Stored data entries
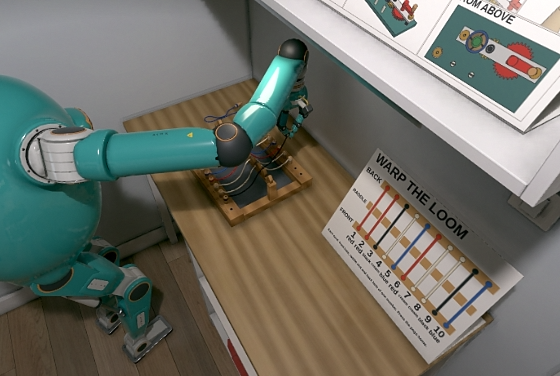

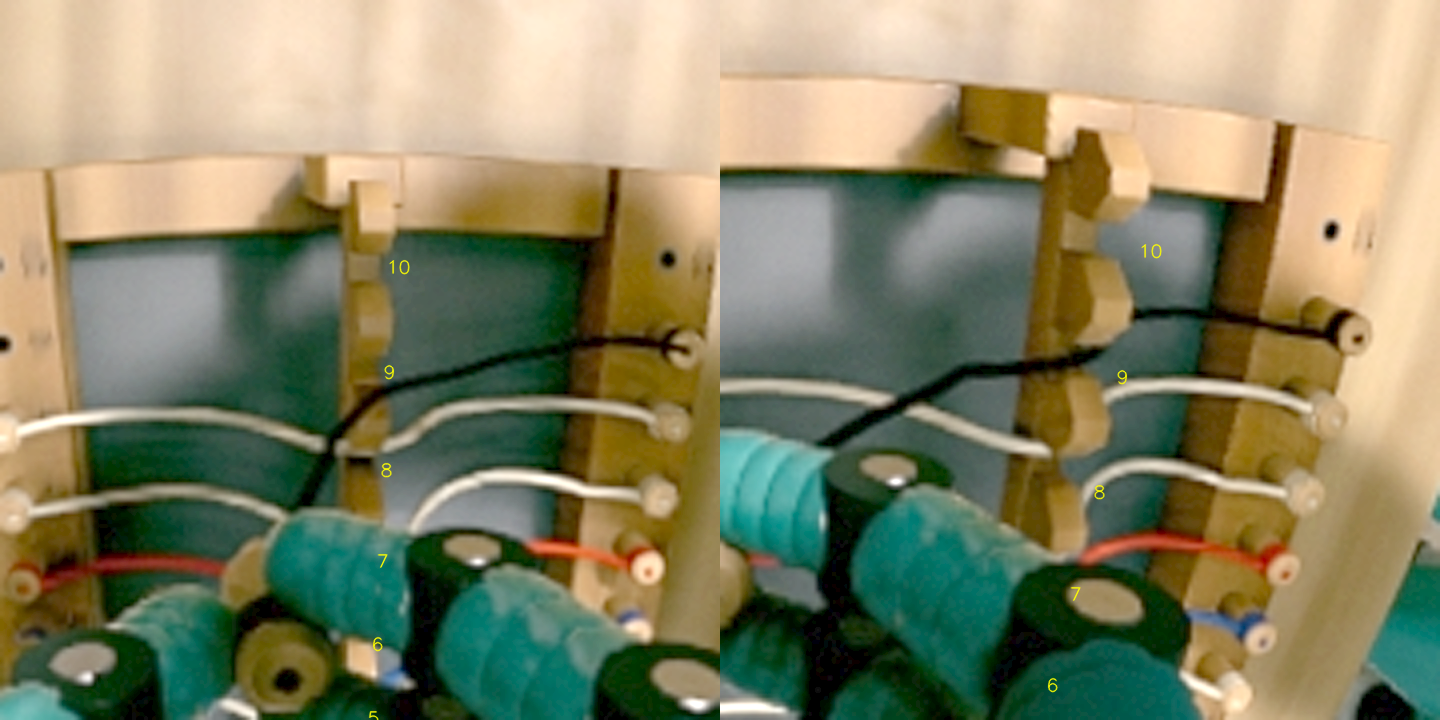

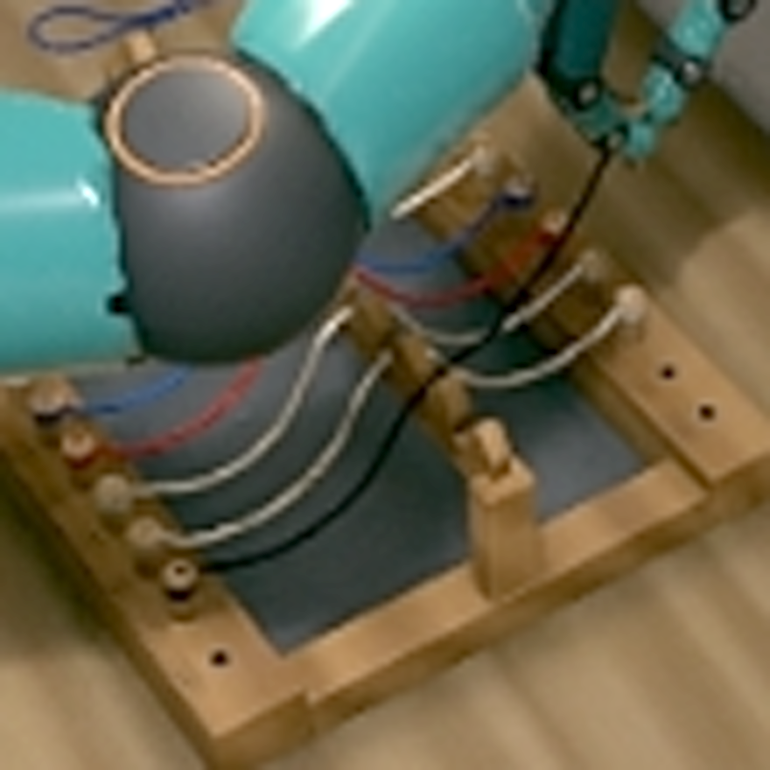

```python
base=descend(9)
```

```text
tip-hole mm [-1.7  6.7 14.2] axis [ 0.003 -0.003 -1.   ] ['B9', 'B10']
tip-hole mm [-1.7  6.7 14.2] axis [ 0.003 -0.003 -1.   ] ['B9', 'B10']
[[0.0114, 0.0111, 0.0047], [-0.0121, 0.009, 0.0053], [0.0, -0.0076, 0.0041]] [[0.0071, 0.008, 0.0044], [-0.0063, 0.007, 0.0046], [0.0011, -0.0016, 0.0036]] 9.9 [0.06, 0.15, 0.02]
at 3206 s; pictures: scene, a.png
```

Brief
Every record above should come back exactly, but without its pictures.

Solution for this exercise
```python
base=descend(9)
```

```text
tip-hole mm [-1.7  6.7 14.2] axis [ 0.003 -0.003 -1.   ] ['B9', 'B10']
tip-hole mm [-1.7  6.7 14.2] axis [ 0.003 -0.003 -1.   ] ['B9', 'B10']
[[0.0114, 0.0111, 0.0047], [-0.0121, 0.009, 0.0053], [0.0, -0.0076, 0.0041]] [[0.0071, 0.008, 0.0044], [-0.0063, 0.007, 0.0046], [0.0011, -0.0016, 0.0036]] 9.9 [0.06, 0.15, 0.02]
at 3206 s; pictures: scene, a.png
```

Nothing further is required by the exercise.